Given the nature of the claims, we find it of interest that the six legally distinct entities that received our letters appear to be coordinating their response through common counsel,”  Whitehouse and Raskin note.  

Whitehouse and Raskin’s February letter sought information from the NRA regarding allegations that the NRA violated campaign finance laws by coordinating communications with the Trump Campaign and several Republican congressional campaigns.  Multiple media reports raised questions about the NRA’s relationships with contractors and shell companies that purchased political ads.  The lawmakers also pressed for information from five of the media consulting firms named in these reports: OnMessage, Inc.; Starboard Strategic, Inc.; Red Eagle Group; American Media & Advocacy Group; and National Media, Research, Planning, and Placement.

Without citing to any legal authority, the NRA and its media organizations refused to release any information about their compliance with campaign finance laws. 

In today’s letter, Whitehouse and Raskin pushed the law firm to release the information and raised new concerns about additional ad-buying activity by the NRA and Trump campaign as recent as May of this year.  The NRA made the purchases through the firm Harris Sikes Media LLC, which appears to be closely related to the other media organizations.

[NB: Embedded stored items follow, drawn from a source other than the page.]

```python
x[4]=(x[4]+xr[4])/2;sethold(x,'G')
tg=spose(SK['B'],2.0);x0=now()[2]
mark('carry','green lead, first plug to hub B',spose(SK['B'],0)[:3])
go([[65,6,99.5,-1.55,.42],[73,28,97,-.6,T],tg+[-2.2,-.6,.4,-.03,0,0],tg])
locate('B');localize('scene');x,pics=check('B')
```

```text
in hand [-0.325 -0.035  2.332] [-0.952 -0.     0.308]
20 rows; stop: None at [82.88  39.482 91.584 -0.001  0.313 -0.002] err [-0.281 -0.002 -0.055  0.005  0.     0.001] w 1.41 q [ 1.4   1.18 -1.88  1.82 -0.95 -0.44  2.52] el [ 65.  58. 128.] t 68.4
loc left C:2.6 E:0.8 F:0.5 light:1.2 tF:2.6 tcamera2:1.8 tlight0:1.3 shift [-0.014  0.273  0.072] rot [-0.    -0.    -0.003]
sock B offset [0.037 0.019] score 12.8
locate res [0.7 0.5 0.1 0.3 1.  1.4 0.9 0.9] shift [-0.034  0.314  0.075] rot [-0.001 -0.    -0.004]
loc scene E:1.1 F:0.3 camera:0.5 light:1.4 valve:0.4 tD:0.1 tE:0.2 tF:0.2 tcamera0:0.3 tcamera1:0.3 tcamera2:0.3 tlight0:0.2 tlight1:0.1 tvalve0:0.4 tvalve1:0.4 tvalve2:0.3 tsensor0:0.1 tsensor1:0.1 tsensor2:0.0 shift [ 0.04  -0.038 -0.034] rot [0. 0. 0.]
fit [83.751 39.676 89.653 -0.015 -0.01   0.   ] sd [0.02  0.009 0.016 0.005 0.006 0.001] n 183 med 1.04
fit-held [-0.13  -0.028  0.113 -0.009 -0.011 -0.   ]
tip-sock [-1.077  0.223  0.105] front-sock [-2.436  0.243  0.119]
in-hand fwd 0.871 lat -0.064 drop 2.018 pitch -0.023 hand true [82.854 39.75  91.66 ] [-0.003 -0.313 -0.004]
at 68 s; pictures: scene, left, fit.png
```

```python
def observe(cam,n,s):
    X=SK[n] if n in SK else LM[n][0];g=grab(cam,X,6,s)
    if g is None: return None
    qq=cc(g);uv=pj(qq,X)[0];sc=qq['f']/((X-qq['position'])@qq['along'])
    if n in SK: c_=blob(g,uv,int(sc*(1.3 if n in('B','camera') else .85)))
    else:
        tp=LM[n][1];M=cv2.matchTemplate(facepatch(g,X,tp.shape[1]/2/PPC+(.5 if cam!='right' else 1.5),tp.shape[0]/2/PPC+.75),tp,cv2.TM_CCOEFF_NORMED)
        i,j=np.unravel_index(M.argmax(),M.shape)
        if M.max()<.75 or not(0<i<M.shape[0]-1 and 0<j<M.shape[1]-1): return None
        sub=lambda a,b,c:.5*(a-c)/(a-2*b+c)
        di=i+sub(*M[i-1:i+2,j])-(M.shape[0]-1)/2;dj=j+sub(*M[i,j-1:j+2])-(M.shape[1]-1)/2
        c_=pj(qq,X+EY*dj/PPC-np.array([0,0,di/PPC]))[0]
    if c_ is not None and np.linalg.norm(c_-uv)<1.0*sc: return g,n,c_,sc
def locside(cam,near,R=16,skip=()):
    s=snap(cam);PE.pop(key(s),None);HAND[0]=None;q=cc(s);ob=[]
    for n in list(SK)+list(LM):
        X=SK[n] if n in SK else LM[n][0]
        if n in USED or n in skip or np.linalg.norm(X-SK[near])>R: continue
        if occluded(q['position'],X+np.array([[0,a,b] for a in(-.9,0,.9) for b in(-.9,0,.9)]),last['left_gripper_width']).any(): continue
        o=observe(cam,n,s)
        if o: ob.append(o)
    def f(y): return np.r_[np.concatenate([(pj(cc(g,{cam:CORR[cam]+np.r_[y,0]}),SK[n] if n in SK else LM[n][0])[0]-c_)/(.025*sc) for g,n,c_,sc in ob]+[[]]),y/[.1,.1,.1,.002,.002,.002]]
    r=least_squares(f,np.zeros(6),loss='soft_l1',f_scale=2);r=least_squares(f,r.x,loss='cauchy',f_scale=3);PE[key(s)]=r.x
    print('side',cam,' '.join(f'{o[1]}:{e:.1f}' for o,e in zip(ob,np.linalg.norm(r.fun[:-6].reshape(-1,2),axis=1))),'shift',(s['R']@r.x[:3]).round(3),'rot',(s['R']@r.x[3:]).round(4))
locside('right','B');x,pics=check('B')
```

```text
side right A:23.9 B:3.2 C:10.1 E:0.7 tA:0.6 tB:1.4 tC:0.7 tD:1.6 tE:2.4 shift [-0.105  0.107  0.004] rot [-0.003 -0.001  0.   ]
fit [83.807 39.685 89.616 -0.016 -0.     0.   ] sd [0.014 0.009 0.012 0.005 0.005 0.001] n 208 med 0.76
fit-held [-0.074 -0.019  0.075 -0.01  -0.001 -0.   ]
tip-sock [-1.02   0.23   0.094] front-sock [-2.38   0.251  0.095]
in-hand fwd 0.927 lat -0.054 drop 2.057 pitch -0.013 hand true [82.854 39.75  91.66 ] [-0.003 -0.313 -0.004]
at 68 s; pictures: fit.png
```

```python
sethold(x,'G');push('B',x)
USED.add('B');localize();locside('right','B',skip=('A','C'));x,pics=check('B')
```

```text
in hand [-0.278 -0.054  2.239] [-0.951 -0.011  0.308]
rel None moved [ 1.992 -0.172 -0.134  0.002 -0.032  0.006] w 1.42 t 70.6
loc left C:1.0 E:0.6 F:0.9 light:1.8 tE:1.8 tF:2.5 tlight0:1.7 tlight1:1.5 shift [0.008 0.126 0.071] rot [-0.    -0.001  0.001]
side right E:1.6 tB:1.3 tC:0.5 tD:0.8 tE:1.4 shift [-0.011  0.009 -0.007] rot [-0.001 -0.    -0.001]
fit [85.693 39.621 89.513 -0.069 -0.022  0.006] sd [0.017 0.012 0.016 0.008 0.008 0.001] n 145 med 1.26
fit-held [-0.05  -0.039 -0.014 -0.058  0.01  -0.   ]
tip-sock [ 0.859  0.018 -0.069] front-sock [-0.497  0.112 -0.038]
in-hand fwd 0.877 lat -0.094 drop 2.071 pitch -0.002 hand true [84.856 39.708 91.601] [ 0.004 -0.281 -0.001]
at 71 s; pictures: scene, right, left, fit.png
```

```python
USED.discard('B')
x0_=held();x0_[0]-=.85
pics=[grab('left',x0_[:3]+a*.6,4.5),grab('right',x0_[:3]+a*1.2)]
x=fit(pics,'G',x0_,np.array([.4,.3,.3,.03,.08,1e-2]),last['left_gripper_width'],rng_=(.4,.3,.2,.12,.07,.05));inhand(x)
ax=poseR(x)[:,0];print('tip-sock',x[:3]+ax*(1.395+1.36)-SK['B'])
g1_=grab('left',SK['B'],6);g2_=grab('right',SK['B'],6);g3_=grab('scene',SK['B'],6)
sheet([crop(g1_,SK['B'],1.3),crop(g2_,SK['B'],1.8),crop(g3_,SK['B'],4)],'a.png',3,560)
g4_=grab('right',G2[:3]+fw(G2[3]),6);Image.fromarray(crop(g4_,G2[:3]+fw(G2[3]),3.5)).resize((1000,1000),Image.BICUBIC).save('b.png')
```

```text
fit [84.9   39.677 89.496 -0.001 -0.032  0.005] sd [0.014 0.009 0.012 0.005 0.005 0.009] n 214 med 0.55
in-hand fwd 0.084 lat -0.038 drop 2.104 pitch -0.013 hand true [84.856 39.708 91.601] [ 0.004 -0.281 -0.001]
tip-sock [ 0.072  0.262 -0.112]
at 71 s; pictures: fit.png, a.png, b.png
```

We are . . . concerned by additional reports published since our last letter indicating similar potentially illegal coordination has continued since the 2016 election,” Whitehouse and Raskin write.  “As recently as May 2019, the Trump 2020 presidential campaign made several payments to an entity called Harris Sikes Media LLC . . . for placement of radio ads.  A Harris Sikes employee has described the firm as a ‘“firewall entity” used . . . to distance teams of buyers from campaigns so there is no conflict.’  The firewall does not appear to be effective.  Opensecrets reports, ‘the Trump campaign and NRA made ad buys at the same local radio station within days of each other in FCC filings that list the same individual ad buyers at different National Media affiliates, including Harris Sikes Media.’

Full text of the members’ letter is below.  A PDF copy is available here.

 

July 10, 2019 

 

Jason Torchinsky

Michael Bayes

Jessica F. Johnson

Holtzman, Vogel, Josefiak, Torchinsky, PLLC

45 North Hill Drive, Suite 100

Warrenton, VA 20186

Dear Mr. Torchinsky, Mr. Bayes, and Ms. Johnson,

            We write in response to your letter on behalf of the National Rifle Association of America, OnMessage, Inc., Starboard Strategic, National Media Research, Planning & Placement, Red Eagle Media Group, and American Media & Advocacy Group (collectively, “your clients”), and to address additional information that has recently come to light.  Your letter responds to ours of February 6, 2019, seeking information from these organizations about possible illegal coordination of independent expenditures with political campaigns.  Given the nature of the claims, we find it of interest that the six legally distinct entities that received our letters appear to be coordinating their response through common counsel.   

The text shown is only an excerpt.